New SEC Whistleblower Program & Hedge Fund Investor Protections On Way, to Supplement IRS Whistleblower Program? Congress & SEC Consider Changes After Madoff, Stanford Schemes

Could a meaningful SEC “whistleblower” program prevent the next Madoff or Stanford debacle? The SEC and legislators are now seriously considering that question. That Madoff managed to defraud investors for so long proves that the current system is inadequate.

Past experience proves that incentives to whistleblowers to report illegal acts work. The nation’s primary “anti-fraud” statute that protects federal funds, the False Claims Act, has been extremely successful in encouraging whistleblowers to come forward by allowing them to share in the government’s recovery.

As we have written about extensively on this whistleblower lawyer blog, based on the successes of the False Claims Act in fighting and deterring fraud, Congress has encouraged states to enact their own similar state false claims acts with incentives for whistleblowers to expose fraud (and almost half of the states now have such laws).

Likewise, in December 2006 Congress created the first meaningful IRS Whistleblower Program, which we regularly follow here. At present, the IRS Whistleblower Program created in December 2006 may help ferret out some SEC violations when the violator also has significant tax liability to the IRS.

Hedge fund abuses with tax consequences are already the subject of some IRS Whistleblower claims, and more will follow as the IRS Whistleblower Program gains notoriety. Based on our dealings with the IRS in pursuing these claims, this IRS Whistleblower Program has great promise.

But the IRS provisions simply do not cover all of the wrongdoing that goes on. Thus, the SEC desperately needs its own “whistleblower” program, with meaningful incentives to encourage citizens who report wrongdoing.

The SEC’s existing “whistleblower” provisions are too limited to be effective. 15 U.S.C. § 78U-1(e) authorizes a “bounty” to whistleblowers of what is effectively 0-10% of civil penalties paid in insider trading cases. (See full text here.) Thus, the SEC’s existing incentives are limited to insider trading cases, and do not address any other securities laws violations.

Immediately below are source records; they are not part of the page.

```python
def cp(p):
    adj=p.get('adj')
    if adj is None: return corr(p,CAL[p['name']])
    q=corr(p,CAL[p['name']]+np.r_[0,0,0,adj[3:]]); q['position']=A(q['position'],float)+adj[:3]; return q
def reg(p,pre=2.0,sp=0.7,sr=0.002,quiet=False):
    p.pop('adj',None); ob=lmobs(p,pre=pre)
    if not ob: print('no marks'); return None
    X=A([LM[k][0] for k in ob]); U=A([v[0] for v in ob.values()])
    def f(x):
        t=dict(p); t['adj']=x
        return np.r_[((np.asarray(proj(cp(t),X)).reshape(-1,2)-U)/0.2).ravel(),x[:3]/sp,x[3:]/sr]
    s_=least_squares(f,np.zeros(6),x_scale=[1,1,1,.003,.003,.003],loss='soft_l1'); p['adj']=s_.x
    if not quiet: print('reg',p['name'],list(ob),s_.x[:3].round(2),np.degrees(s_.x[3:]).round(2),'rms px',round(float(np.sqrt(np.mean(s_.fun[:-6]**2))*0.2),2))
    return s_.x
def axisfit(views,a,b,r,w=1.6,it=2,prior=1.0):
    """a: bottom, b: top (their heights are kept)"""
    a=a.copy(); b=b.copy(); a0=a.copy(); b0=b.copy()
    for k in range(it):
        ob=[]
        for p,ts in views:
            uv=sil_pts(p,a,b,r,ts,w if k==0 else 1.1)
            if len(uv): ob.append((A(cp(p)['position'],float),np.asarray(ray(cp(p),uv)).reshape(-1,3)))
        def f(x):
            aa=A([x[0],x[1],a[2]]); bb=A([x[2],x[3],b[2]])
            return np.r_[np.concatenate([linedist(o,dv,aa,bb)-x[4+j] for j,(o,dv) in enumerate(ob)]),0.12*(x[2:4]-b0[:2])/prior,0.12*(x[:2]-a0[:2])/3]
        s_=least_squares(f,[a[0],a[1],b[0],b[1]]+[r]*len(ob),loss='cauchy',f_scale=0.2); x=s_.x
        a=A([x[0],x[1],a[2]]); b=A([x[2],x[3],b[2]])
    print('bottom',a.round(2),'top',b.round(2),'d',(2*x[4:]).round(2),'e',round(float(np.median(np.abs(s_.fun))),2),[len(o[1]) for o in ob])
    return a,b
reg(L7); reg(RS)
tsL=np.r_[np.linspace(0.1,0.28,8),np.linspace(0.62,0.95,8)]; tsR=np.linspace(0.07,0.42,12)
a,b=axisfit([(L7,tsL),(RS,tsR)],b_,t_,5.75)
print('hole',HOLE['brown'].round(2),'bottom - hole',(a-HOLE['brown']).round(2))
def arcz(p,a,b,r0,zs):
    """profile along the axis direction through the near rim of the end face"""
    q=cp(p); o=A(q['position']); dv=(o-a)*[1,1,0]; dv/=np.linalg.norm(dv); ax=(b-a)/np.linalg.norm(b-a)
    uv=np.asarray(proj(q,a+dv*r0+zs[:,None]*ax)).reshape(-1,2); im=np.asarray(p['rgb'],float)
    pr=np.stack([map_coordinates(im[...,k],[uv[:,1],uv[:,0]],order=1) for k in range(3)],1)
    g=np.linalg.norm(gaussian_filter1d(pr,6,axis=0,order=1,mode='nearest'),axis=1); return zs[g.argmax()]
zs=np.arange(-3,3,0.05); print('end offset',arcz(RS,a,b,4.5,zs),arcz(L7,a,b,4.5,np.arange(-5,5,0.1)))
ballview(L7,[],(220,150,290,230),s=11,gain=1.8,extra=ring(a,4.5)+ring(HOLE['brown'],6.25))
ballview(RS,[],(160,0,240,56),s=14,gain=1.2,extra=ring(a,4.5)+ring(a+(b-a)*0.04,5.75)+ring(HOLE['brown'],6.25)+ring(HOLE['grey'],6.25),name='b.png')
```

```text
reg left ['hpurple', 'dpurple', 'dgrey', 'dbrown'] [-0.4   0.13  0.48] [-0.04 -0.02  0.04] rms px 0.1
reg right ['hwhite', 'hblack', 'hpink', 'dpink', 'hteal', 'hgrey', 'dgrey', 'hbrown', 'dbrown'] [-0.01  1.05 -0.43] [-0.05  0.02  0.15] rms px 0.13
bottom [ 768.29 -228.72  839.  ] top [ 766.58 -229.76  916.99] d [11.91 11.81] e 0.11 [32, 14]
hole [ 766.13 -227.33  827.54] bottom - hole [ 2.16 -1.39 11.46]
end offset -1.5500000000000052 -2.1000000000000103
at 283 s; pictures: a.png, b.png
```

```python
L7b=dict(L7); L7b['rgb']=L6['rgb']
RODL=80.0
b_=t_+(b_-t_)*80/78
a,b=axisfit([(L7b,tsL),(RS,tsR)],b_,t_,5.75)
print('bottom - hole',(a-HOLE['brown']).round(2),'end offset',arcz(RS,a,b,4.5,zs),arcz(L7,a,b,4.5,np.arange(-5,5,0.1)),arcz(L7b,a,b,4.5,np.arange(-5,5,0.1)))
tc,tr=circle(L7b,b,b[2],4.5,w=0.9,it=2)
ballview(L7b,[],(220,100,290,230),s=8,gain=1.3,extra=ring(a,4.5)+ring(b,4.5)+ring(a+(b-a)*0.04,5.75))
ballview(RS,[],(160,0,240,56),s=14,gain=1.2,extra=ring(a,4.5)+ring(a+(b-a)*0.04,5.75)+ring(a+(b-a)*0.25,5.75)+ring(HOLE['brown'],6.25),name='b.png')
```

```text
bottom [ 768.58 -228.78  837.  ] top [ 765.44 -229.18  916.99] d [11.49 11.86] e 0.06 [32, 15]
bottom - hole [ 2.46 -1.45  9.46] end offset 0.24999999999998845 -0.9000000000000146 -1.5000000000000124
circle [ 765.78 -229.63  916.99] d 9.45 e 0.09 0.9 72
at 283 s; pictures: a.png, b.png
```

Like the “old” IRS Whistleblower rewards, very few awards have been made by the SEC, even in insider trading cases. Moreover, there is no “right” to a reward even if the whistleblower’s information causes the government to recover money from wrongdoers. A system of small, discretionary, and infrequent payments is simply ineffective to cause whistleblowers to come forward.

We understand that the SEC has been looking to correct this gap in protecting investors. This week, Rep.Paul E. Kanjorski (D-PA), the Chairman of the House Financial Services Subcommittee on Capital Markets, Insurance, and Government Sponsored Enterprises, released a letter from U.S. Securities and Exchange Commission (SEC) Inspector General H. David Kotz. The IG seems to understand the need to modernize the SEC’s incentives to whistleblowers, in his recommendations below:

Bounty programs are an effective tool to encourage whistleblowers to come forward and would provide necessary incentives for outside entities to bring complaints about possible illegal activity. There is some evidence that the bounty program implemented by the Department of Justice (DOJ) has played a role in the increase of civil recoveries obtained by the DOJ over a 10-year period. The Internal Revenue Service (IRS) also has a system in place where it provides a bounty to individuals who present the IRS with information leading to the collection of federal taxes.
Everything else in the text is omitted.